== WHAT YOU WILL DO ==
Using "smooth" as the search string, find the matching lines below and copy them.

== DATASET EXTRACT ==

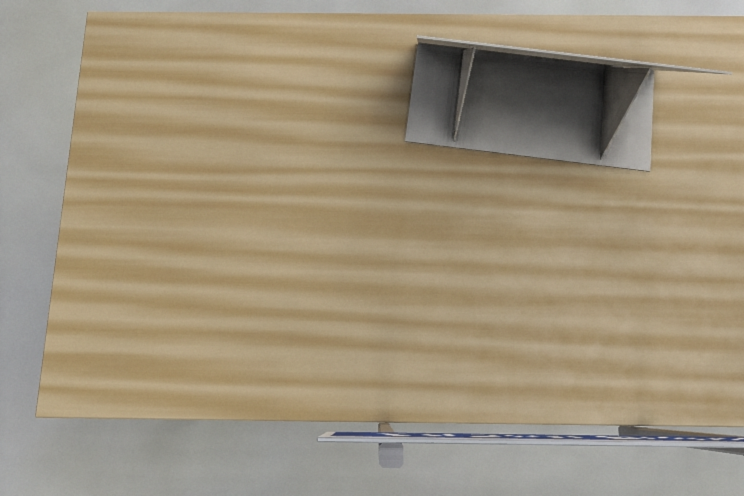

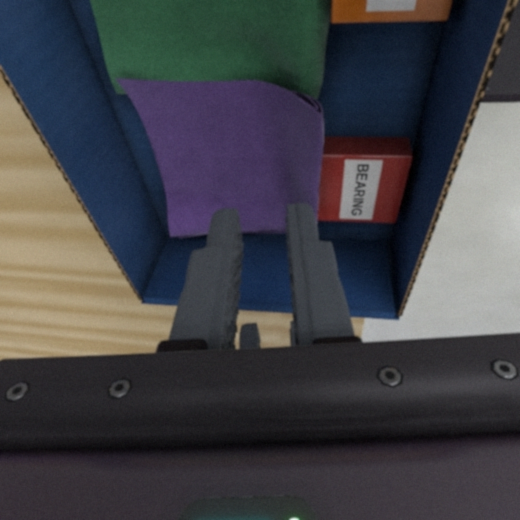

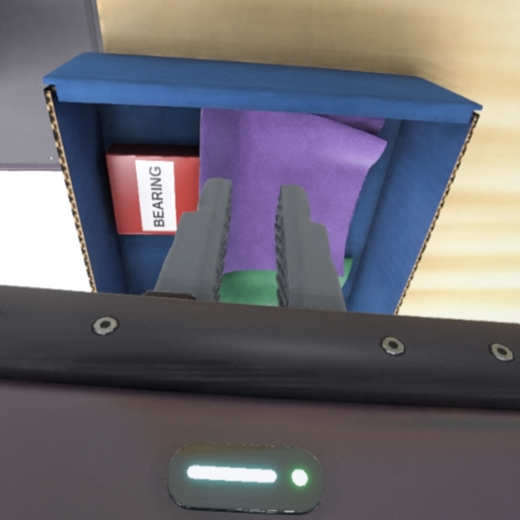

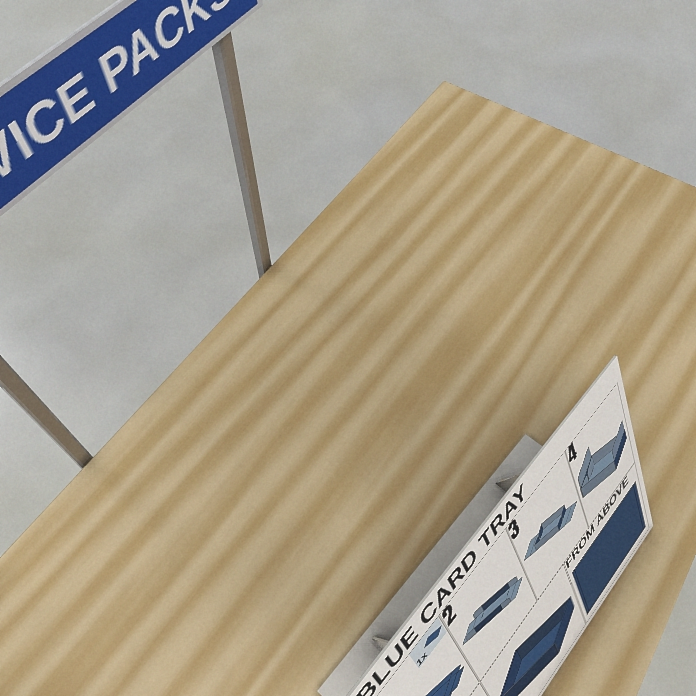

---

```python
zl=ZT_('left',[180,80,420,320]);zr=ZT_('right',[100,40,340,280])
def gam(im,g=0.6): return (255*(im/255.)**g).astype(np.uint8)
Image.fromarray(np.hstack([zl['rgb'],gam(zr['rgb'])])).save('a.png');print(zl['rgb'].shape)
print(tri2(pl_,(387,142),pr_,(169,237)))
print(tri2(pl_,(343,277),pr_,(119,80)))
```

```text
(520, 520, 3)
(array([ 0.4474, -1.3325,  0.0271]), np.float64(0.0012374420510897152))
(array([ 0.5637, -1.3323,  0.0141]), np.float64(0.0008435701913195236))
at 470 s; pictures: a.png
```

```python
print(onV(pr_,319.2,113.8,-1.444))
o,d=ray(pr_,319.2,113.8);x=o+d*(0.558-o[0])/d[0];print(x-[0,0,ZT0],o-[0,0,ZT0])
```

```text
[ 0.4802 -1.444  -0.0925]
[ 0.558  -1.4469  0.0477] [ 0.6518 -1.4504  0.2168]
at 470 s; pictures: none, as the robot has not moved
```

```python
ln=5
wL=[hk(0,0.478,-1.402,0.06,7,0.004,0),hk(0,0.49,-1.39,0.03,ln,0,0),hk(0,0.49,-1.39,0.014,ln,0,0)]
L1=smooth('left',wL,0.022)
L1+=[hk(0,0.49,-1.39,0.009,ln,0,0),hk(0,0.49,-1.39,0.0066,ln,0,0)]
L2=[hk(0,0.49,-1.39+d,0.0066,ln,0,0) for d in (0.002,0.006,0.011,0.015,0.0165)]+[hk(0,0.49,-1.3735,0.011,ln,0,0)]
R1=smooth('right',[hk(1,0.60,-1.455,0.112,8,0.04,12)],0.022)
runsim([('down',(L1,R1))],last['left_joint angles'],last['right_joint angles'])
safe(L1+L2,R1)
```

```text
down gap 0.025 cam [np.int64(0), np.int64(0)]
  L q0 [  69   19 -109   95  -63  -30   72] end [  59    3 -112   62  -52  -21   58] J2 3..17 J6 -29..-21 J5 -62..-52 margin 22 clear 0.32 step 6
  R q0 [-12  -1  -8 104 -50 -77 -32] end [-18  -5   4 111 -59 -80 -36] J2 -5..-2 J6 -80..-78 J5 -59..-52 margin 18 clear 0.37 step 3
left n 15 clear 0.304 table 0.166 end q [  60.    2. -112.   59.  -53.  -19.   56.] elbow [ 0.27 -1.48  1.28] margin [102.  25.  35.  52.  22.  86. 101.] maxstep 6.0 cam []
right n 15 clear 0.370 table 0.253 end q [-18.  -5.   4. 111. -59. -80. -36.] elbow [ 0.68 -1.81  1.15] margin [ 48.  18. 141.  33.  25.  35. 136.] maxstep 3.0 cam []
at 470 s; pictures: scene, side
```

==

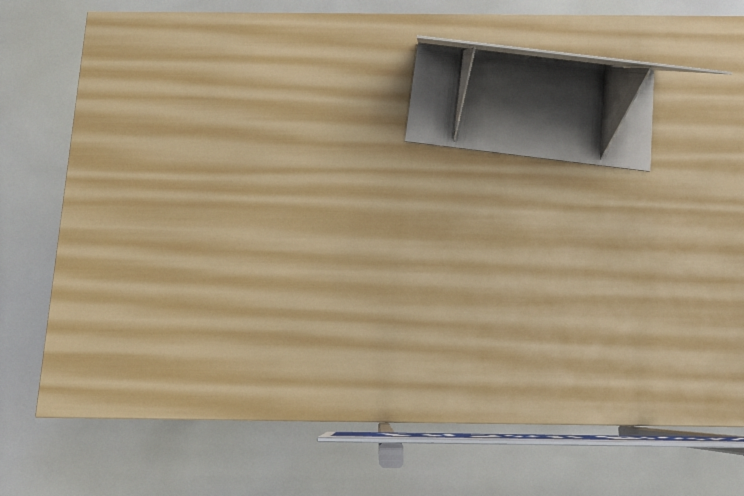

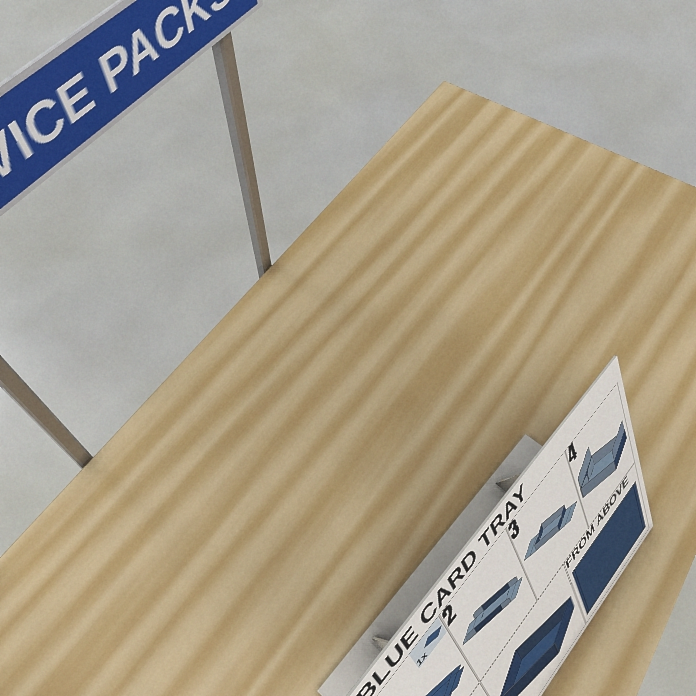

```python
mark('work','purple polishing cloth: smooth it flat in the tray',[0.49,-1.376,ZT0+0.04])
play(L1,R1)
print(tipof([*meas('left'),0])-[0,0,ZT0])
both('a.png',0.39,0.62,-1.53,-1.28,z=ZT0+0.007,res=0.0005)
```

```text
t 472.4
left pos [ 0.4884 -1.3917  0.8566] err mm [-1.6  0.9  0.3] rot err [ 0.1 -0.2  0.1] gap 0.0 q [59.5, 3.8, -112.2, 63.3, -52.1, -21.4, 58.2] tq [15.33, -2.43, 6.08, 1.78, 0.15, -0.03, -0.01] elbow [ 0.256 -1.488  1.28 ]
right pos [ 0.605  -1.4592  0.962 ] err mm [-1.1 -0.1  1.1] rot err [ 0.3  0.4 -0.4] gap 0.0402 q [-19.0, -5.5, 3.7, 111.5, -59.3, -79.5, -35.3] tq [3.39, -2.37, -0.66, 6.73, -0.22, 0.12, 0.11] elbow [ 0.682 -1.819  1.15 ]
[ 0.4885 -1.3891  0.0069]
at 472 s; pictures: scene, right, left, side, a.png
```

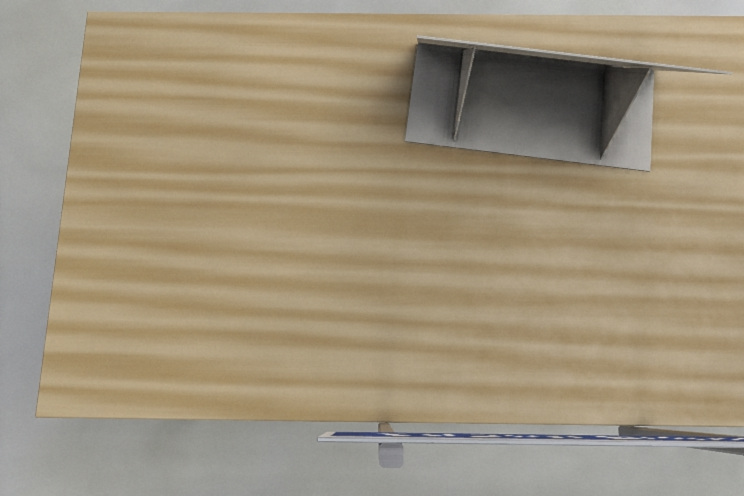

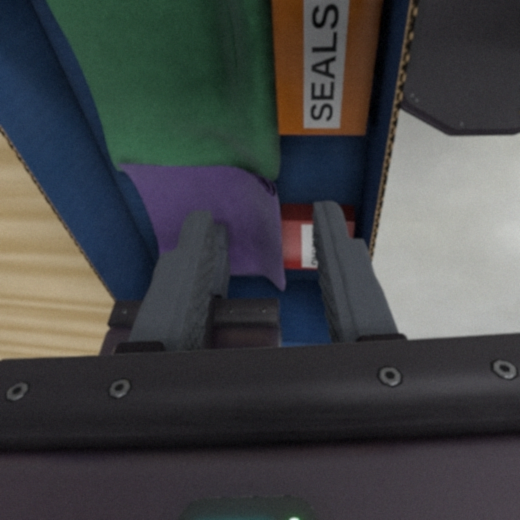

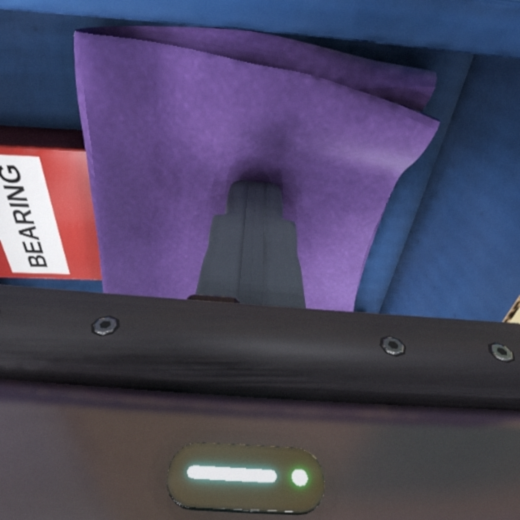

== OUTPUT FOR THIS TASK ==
L1=smooth('left',wL,0.022)
R1=smooth('right',[hk(1,0.60,-1.455,0.112,8,0.04,12)],0.022)
mark('work','purple polishing cloth: smooth it flat in the tray',[0.49,-1.376,ZT0+0.04])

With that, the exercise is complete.